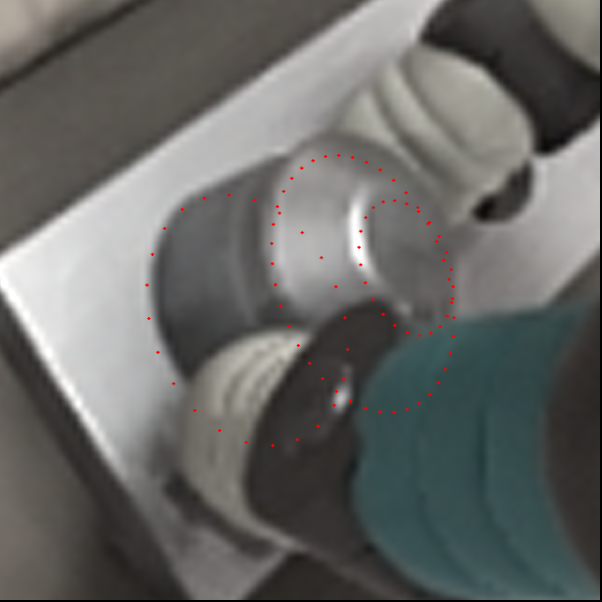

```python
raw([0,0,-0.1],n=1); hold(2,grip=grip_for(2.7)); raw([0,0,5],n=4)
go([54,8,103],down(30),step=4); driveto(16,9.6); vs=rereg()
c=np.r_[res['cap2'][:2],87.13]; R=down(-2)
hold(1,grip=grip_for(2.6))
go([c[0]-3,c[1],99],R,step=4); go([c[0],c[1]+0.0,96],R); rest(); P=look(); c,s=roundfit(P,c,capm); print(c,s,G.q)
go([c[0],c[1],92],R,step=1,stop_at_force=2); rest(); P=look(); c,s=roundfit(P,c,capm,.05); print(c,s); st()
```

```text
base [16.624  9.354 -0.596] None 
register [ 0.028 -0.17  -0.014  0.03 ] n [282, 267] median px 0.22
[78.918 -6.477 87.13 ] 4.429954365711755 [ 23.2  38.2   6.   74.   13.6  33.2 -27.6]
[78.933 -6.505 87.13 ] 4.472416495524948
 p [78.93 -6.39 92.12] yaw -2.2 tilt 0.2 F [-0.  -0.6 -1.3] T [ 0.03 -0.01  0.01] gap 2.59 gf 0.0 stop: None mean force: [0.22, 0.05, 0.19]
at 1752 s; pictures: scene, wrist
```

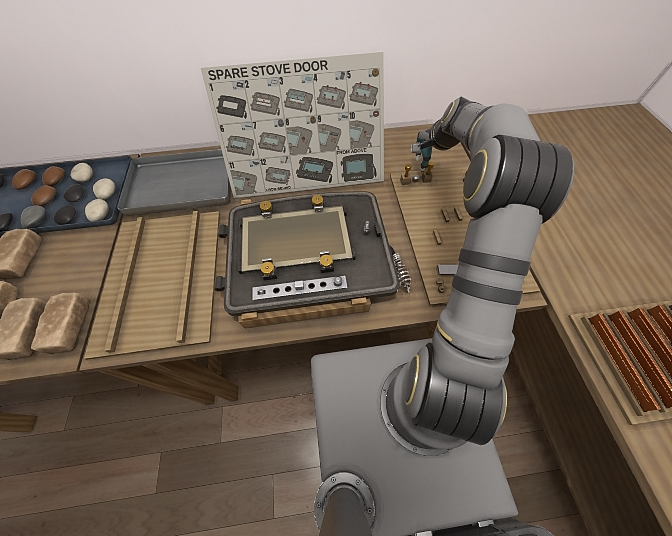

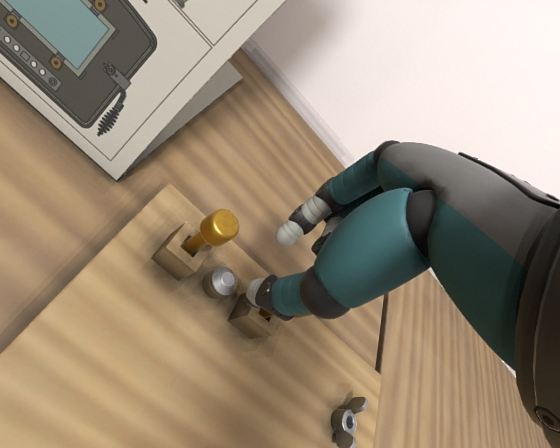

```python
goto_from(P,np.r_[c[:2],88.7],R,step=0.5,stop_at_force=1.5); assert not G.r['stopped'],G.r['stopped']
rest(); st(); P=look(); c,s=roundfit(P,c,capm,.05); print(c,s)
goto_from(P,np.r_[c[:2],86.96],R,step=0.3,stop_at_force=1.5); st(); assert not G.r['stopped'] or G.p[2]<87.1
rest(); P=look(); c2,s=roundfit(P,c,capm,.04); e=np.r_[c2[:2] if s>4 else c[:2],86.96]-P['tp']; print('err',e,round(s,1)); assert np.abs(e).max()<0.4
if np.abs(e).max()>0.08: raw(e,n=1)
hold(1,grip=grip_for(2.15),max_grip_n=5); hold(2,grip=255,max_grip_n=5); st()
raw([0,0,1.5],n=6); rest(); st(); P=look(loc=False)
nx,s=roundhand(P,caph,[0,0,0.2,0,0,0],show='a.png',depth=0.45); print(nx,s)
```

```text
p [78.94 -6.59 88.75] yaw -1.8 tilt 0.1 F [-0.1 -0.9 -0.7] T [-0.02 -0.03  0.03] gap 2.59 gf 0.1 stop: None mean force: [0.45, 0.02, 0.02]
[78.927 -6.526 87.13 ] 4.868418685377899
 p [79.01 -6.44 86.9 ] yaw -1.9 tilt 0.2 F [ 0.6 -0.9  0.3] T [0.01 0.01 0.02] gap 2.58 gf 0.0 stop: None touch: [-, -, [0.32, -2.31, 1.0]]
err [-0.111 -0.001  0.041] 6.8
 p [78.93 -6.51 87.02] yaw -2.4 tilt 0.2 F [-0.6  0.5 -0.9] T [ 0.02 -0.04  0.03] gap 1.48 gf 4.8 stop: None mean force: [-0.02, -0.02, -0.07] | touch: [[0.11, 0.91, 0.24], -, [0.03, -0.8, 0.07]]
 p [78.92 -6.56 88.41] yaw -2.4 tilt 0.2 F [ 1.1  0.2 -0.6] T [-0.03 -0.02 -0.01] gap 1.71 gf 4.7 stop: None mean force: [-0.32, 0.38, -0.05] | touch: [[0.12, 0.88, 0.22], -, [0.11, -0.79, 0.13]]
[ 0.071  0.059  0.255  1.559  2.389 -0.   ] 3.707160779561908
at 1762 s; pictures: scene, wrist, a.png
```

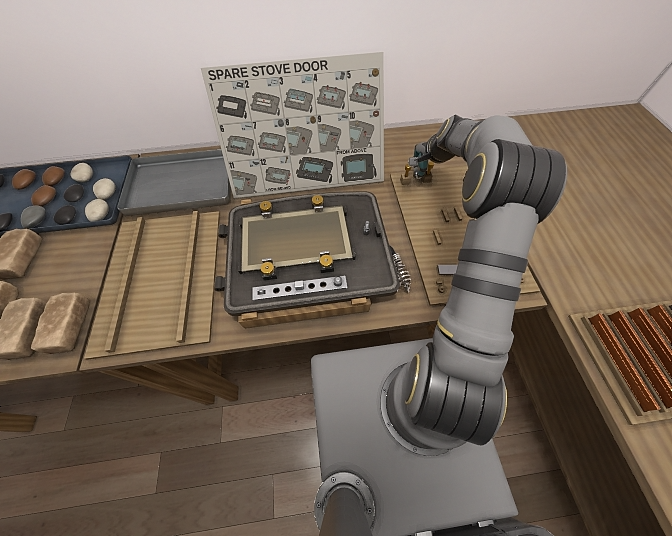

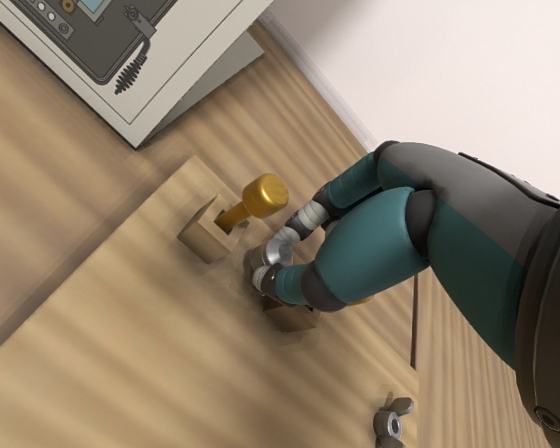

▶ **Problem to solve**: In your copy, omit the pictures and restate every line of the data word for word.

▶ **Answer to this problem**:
```python
raw([0,0,-0.1],n=1); hold(2,grip=grip_for(2.7)); raw([0,0,5],n=4)
go([54,8,103],down(30),step=4); driveto(16,9.6); vs=rereg()
c=np.r_[res['cap2'][:2],87.13]; R=down(-2)
hold(1,grip=grip_for(2.6))
go([c[0]-3,c[1],99],R,step=4); go([c[0],c[1]+0.0,96],R); rest(); P=look(); c,s=roundfit(P,c,capm); print(c,s,G.q)
go([c[0],c[1],92],R,step=1,stop_at_force=2); rest(); P=look(); c,s=roundfit(P,c,capm,.05); print(c,s); st()
```

```text
base [16.624  9.354 -0.596] None 
register [ 0.028 -0.17  -0.014  0.03 ] n [282, 267] median px 0.22
[78.918 -6.477 87.13 ] 4.429954365711755 [ 23.2  38.2   6.   74.   13.6  33.2 -27.6]
[78.933 -6.505 87.13 ] 4.472416495524948
 p [78.93 -6.39 92.12] yaw -2.2 tilt 0.2 F [-0.  -0.6 -1.3] T [ 0.03 -0.01  0.01] gap 2.59 gf 0.0 stop: None mean force: [0.22, 0.05, 0.19]
at 1752 s; pictures: scene, wrist
```



```python
goto_from(P,np.r_[c[:2],88.7],R,step=0.5,stop_at_force=1.5); assert not G.r['stopped'],G.r['stopped']
rest(); st(); P=look(); c,s=roundfit(P,c,capm,.05); print(c,s)
goto_from(P,np.r_[c[:2],86.96],R,step=0.3,stop_at_force=1.5); st(); assert not G.r['stopped'] or G.p[2]<87.1
rest(); P=look(); c2,s=roundfit(P,c,capm,.04); e=np.r_[c2[:2] if s>4 else c[:2],86.96]-P['tp']; print('err',e,round(s,1)); assert np.abs(e).max()<0.4
if np.abs(e).max()>0.08: raw(e,n=1)
hold(1,grip=grip_for(2.15),max_grip_n=5); hold(2,grip=255,max_grip_n=5); st()
raw([0,0,1.5],n=6); rest(); st(); P=look(loc=False)
nx,s=roundhand(P,caph,[0,0,0.2,0,0,0],show='a.png',depth=0.45); print(nx,s)
```

```text
p [78.94 -6.59 88.75] yaw -1.8 tilt 0.1 F [-0.1 -0.9 -0.7] T [-0.02 -0.03  0.03] gap 2.59 gf 0.1 stop: None mean force: [0.45, 0.02, 0.02]
[78.927 -6.526 87.13 ] 4.868418685377899
 p [79.01 -6.44 86.9 ] yaw -1.9 tilt 0.2 F [ 0.6 -0.9  0.3] T [0.01 0.01 0.02] gap 2.58 gf 0.0 stop: None touch: [-, -, [0.32, -2.31, 1.0]]
err [-0.111 -0.001  0.041] 6.8
 p [78.93 -6.51 87.02] yaw -2.4 tilt 0.2 F [-0.6  0.5 -0.9] T [ 0.02 -0.04  0.03] gap 1.48 gf 4.8 stop: None mean force: [-0.02, -0.02, -0.07] | touch: [[0.11, 0.91, 0.24], -, [0.03, -0.8, 0.07]]
 p [78.92 -6.56 88.41] yaw -2.4 tilt 0.2 F [ 1.1  0.2 -0.6] T [-0.03 -0.02 -0.01] gap 1.71 gf 4.7 stop: None mean force: [-0.32, 0.38, -0.05] | touch: [[0.12, 0.88, 0.22], -, [0.11, -0.79, 0.13]]
[ 0.071  0.059  0.255  1.559  2.389 -0.   ] 3.707160779561908
at 1762 s; pictures: scene, wrist, a.png
```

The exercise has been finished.